Contributed by Vikram Singh, MD1, Kirti Gupta, MD1, Apinder Preet Singh, MS, M Ch2, Pravin Salunke, MS, M Ch2
Departments of Histopathology1, and Neurosurgery2, Post Graduate Institute of Medical Education and Research, Chandigarh India
A 43-year-old gentleman presented with swelling over scalp for past four months which was initially painless, hard and progressively increasing in size. It became painful in last one month, which was dull aching, intermittent and relieved by medication. There was no history of seizures, weakness, loss of consciousness, trauma, blurring of vision or vomiting. On examination, the vitals were stable with Glasgow coma scale of E4-V5-M6. Bilateral pupils were of normal size with normal reaction. There were no sensory or motor deficits and cerebellar signs were negative. Contrast enhancing MRI showed bone destructive lesion over parietal region. Axial CT showed a lytic lesion of the calvaria in the midline (Fig. 1a). Some expansion of bone with sclerosis was noted. Sagittal and coronal MRI revealed a midline parietal calvarial lesion, indenting the intact underlying dural structures and expanding the overlying galea (Figs. 1b, 1c). With a preoperative diagnosis of midline fronto-parietal calvarial tumor, a midline fronto-parietal craniotomy was performed and near total excision was achieved. Intraoperatively, a firm to hard pinkish tumor was visualized in the calvarium which was adherent to dura and infiltrating through the calvarial bone. Entire tumor with surrounding 1 cm of bony margin was excised. Post-operative period was uneventful.

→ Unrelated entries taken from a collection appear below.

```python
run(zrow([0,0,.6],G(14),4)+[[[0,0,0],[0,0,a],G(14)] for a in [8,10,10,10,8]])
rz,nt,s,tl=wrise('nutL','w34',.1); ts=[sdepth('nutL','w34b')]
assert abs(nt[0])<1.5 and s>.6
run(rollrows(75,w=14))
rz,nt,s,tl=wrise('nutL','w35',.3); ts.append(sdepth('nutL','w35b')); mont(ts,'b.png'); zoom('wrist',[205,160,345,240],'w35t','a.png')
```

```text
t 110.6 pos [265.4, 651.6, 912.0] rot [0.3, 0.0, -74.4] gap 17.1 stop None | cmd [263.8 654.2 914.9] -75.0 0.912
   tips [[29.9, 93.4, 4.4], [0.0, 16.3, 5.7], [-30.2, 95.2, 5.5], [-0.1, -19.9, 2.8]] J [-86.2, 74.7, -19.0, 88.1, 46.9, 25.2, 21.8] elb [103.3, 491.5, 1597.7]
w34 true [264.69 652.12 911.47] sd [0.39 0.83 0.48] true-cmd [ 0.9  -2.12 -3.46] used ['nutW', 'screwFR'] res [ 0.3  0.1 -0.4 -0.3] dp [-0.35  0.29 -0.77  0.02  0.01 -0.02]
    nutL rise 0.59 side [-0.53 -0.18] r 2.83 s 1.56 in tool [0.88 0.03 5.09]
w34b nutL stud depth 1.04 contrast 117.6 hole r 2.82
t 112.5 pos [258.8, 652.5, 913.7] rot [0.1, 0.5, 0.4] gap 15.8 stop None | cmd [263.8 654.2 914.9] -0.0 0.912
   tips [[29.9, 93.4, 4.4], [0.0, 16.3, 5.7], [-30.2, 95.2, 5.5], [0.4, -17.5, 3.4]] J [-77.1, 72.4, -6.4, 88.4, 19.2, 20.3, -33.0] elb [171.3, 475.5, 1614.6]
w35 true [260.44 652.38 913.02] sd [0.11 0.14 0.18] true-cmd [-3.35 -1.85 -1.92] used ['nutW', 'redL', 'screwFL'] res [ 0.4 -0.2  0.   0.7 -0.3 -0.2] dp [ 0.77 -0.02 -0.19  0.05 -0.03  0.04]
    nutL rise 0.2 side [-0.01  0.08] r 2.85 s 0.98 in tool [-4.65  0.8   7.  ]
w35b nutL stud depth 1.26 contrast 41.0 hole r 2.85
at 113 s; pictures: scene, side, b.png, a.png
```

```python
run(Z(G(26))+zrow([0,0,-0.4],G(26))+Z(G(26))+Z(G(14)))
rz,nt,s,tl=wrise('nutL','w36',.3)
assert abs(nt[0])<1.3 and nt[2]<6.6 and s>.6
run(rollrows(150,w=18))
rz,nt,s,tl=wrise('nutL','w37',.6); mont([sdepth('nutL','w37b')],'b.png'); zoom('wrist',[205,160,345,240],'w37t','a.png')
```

Histology revealed a focally encapsulated spindle cell tumor with cells arranged in interlacing short fascicles and sheets with variable degree of hyalinization and collagenisation in the background (Figs. 2a, 2b). The tumor cells were fusiform to oval in shape with vesicular chromatin, conspicuous nucleoli and moderate pink cytoplasm (Fig. 2c). Mitotic activity was brisk (2-3/HPF) in areas with cellular pleomorphism (Fig. 2d). The central core of the tumor showed hyalinization (Fig. 2e) with focal necrosis. The tumor was infiltrating the dura and overlying skull bone, however, no parenchymal invasion was identified. On performing immunohistochemistry, the tumor cells showed strong and diffuse positivity for vimentin and smooth muscle actin (SMA) and focally for desmin (Figs. 3a, 3b). These tumor cells are negative for Pan-CK, EMA, Bcl-2 and CD34 (Fig. 3c). Electron microscopic examination revealed intermediate filaments of width corresponding to those of actin filaments. What is your diagnosis?